Si la démarche est un moyen pour le salarié de mieux se situer dans l'entreprise et d'imaginer des perspectives professionnelles, on a gagné. Prenons l'exemple de la polyvalence, souvent demandée dans les démarches compétence. Personne ne veut d'une polyvalence bouche-trou qui peut conduire à des contraintes plus fortes en production et à des difficultés accrues dans son travail. En revanche, une polyvalence acquise dans un parcours de progression bien pensé et qualifiant peut à la fois développer les compétences et augmenter le plaisir au travail.
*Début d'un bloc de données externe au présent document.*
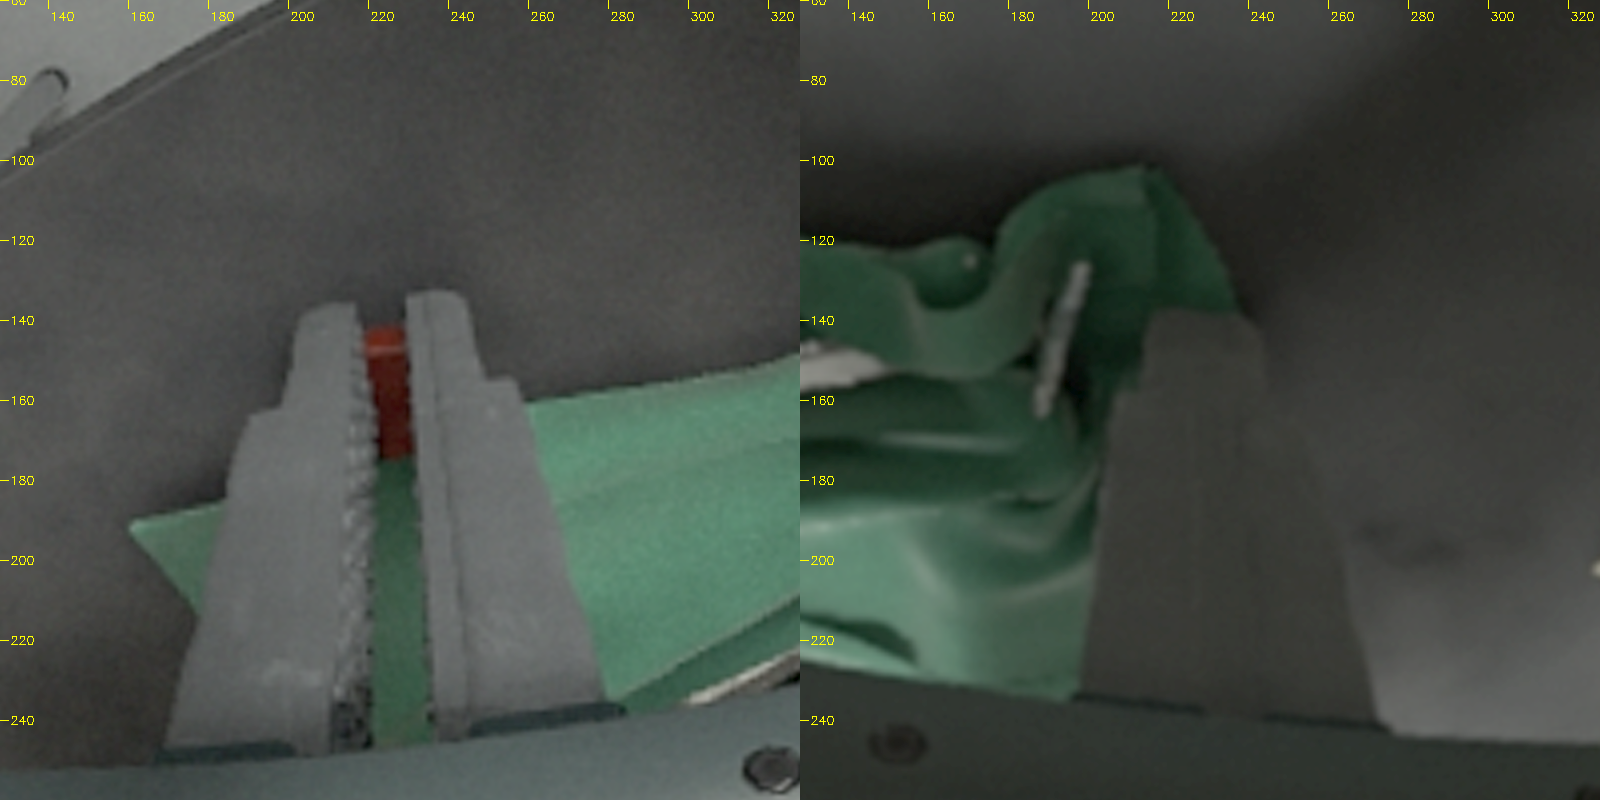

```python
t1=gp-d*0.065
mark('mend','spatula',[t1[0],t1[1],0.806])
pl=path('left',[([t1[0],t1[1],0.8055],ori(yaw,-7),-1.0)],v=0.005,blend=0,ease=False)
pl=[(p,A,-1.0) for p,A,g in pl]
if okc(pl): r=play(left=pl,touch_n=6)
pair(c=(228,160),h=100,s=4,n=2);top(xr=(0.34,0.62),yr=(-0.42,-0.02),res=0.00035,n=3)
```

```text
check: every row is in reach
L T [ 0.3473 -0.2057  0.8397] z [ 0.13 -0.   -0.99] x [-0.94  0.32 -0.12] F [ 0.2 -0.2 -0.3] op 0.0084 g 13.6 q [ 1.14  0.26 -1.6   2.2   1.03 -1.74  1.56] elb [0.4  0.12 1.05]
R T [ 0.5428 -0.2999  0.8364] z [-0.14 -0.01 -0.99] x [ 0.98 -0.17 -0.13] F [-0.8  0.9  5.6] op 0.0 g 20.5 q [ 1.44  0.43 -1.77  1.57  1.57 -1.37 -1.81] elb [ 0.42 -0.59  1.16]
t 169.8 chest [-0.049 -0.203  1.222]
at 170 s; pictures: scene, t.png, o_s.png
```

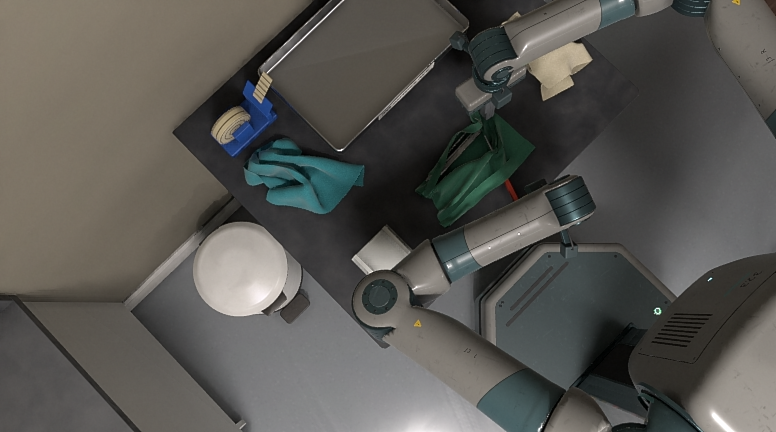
Même chose pour le n + 1 : s'il trouve dans la démarche un moyen d'améliorer son management, par exemple lors de l'entretien d'évaluation, alors, c'est un dispositif qui lui sera utile. En revanche, si cela devient une exigence de la RH, qui lui impose à telle date d'avoir fait le retour des entretiens d'évaluation à partir du référentiel et qu'il n'y voit pas son intérêt, cela générera plus de contraintes que d'efficacité réelle.

E & C : Le livre que vous avez coordonné, Du management des compétences au management du travail, insiste sur la nécessité de s'appuyer sur les collectifs du travail pour mener une démarche compétence. Pourquoi ?

B. D. : Il est intéressant de s'appuyer sur le collectif lorsqu'on a besoin de développer autonomie, initiative et responsabilité. Le collectif, lorsque les conditions sont réunies pour qu'il fonctionne en coopération, permet de pallier les inévitables limites de la prescription. L'un des savoir-faire que le management du travail doit développer est certainement le management des collectifs et de la coopération. Mais cela implique de reconnaître

les limites de l'organisation du travail, d'accepter qu'elle ne peut pas tout prescrire, de faire le deuil d'un management axé sur le contrôle et le fantasme de maîtrise. Une perspective aussi évidente pour certains que difficile à accepter pour d'autres.

PARCOURS

• Bernard Devin est chargé de mission à l'Aract des Pays de la Loire, spécialisé dans les questions de professionnalisation et des risques psychosociaux.

• Il est l'auteur, avec Patrick Conjard, de La professionnalisation : acquérir et transmettre des compétences (éditions Anact, 2007). Il a coordonné, avec Christian Jouvenot et Florence Loisil, Du management des compétences au management du travail (éditions Anact, 2009).

SES LECTURES

Conjurer la violence : travail, violence et santé, Christophe Dejours, Payot, 2007.

L'idéal au travail, Marie-Anne Dujarier et Vincent de Gaulejac, Le Monde/PUF, 2006.

Vivre pour la raconter, Gabriel Garcia-Marquez, Grasset, 2003.